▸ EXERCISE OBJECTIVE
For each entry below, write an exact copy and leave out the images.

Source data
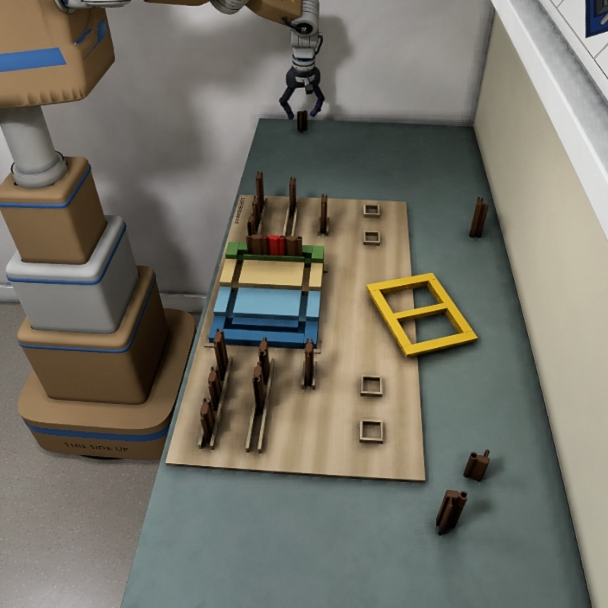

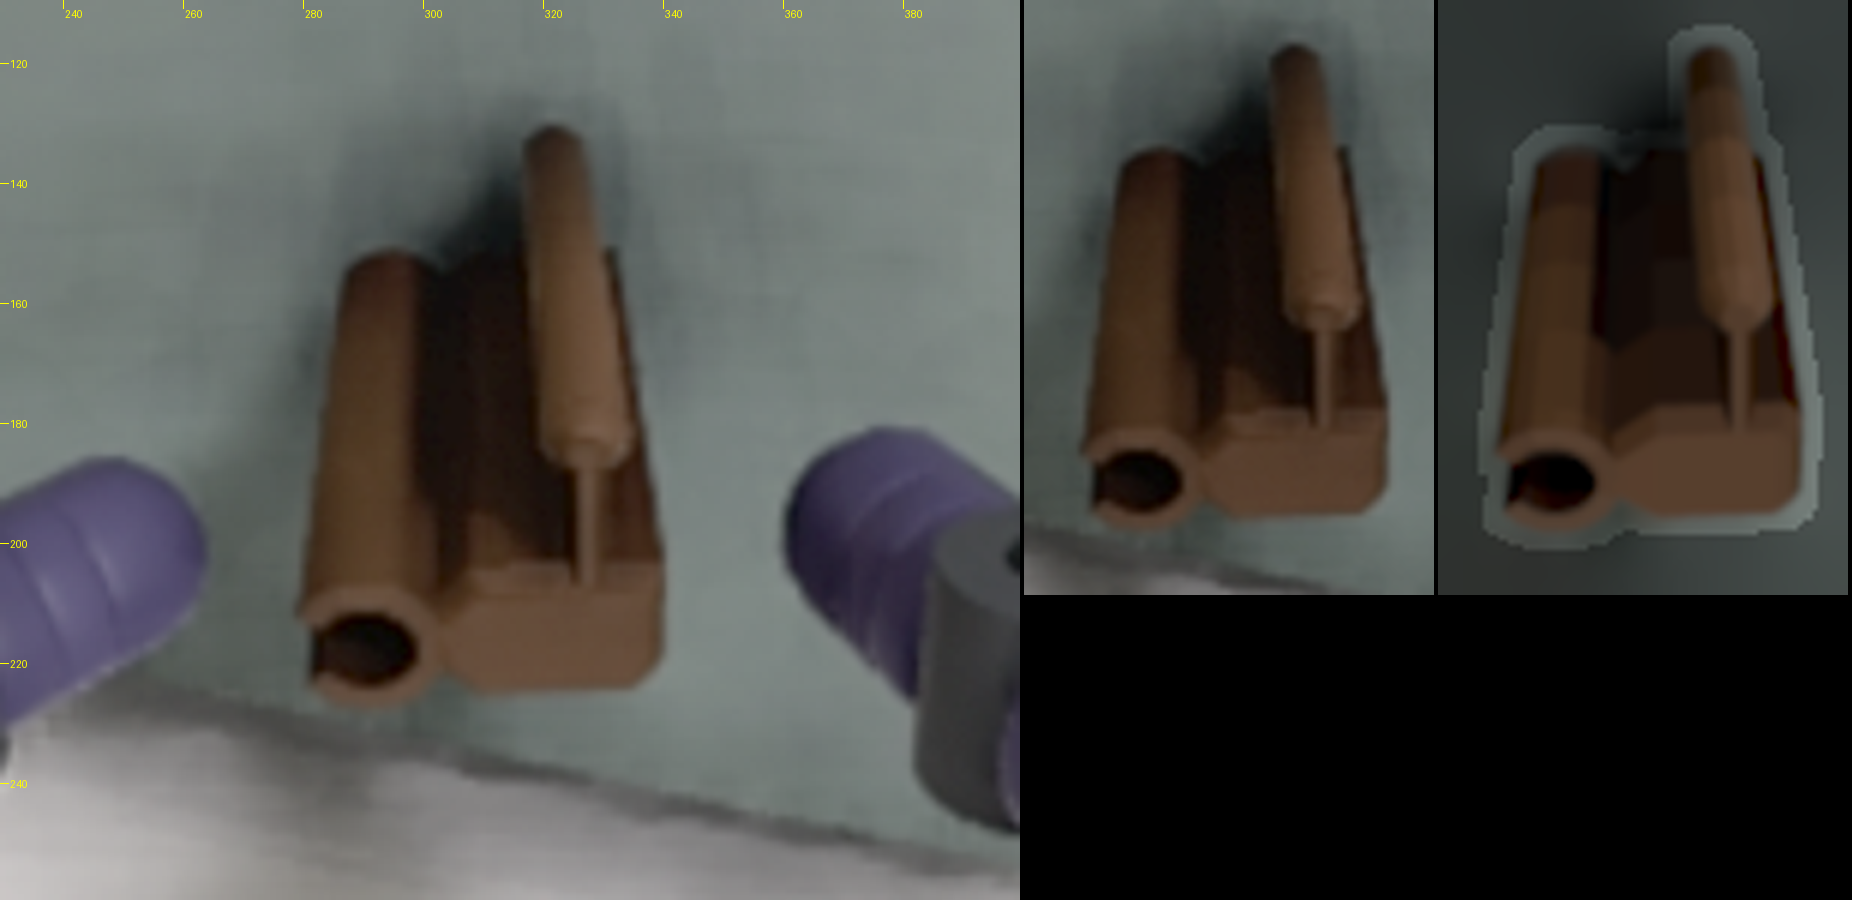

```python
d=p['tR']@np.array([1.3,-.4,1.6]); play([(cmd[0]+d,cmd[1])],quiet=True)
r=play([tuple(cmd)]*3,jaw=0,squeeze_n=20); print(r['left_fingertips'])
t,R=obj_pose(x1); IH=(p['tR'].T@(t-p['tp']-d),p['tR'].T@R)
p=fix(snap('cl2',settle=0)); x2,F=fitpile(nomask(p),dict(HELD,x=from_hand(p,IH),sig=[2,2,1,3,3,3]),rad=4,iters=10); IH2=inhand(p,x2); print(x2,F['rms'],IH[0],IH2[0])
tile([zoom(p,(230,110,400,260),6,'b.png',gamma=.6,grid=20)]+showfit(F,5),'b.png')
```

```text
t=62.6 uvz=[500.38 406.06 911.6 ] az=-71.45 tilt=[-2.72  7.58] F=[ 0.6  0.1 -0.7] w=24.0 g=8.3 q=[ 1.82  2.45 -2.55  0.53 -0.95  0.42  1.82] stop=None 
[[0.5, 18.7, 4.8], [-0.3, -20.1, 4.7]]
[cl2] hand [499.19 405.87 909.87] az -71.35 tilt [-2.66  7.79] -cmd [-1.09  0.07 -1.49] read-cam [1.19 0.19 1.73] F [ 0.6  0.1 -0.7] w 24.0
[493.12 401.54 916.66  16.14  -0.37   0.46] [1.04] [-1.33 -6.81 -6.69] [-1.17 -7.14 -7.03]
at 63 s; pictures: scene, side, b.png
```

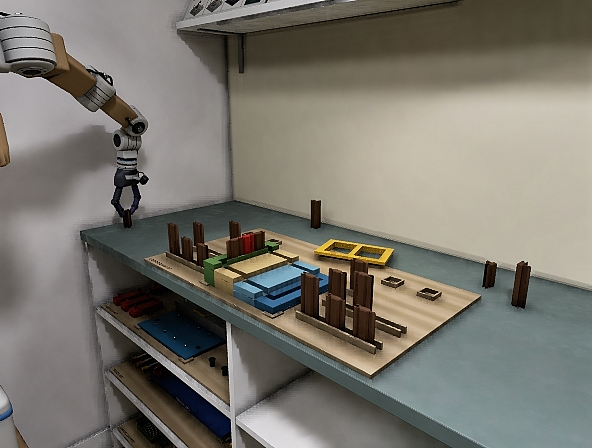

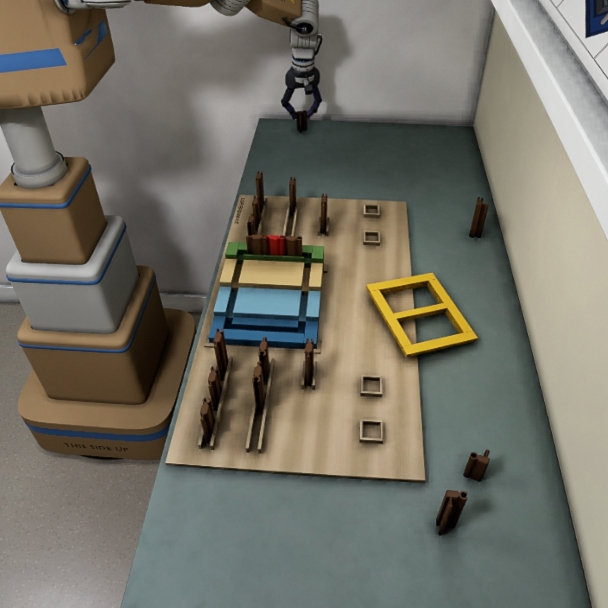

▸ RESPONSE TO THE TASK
```python
d=p['tR']@np.array([1.3,-.4,1.6]); play([(cmd[0]+d,cmd[1])],quiet=True)
r=play([tuple(cmd)]*3,jaw=0,squeeze_n=20); print(r['left_fingertips'])
t,R=obj_pose(x1); IH=(p['tR'].T@(t-p['tp']-d),p['tR'].T@R)
p=fix(snap('cl2',settle=0)); x2,F=fitpile(nomask(p),dict(HELD,x=from_hand(p,IH),sig=[2,2,1,3,3,3]),rad=4,iters=10); IH2=inhand(p,x2); print(x2,F['rms'],IH[0],IH2[0])
tile([zoom(p,(230,110,400,260),6,'b.png',gamma=.6,grid=20)]+showfit(F,5),'b.png')
```

```text
t=62.6 uvz=[500.38 406.06 911.6 ] az=-71.45 tilt=[-2.72  7.58] F=[ 0.6  0.1 -0.7] w=24.0 g=8.3 q=[ 1.82  2.45 -2.55  0.53 -0.95  0.42  1.82] stop=None 
[[0.5, 18.7, 4.8], [-0.3, -20.1, 4.7]]
[cl2] hand [499.19 405.87 909.87] az -71.35 tilt [-2.66  7.79] -cmd [-1.09  0.07 -1.49] read-cam [1.19 0.19 1.73] F [ 0.6  0.1 -0.7] w 24.0
[493.12 401.54 916.66  16.14  -0.37   0.46] [1.04] [-1.33 -6.81 -6.69] [-1.17 -7.14 -7.03]
at 63 s; pictures: scene, side, b.png
```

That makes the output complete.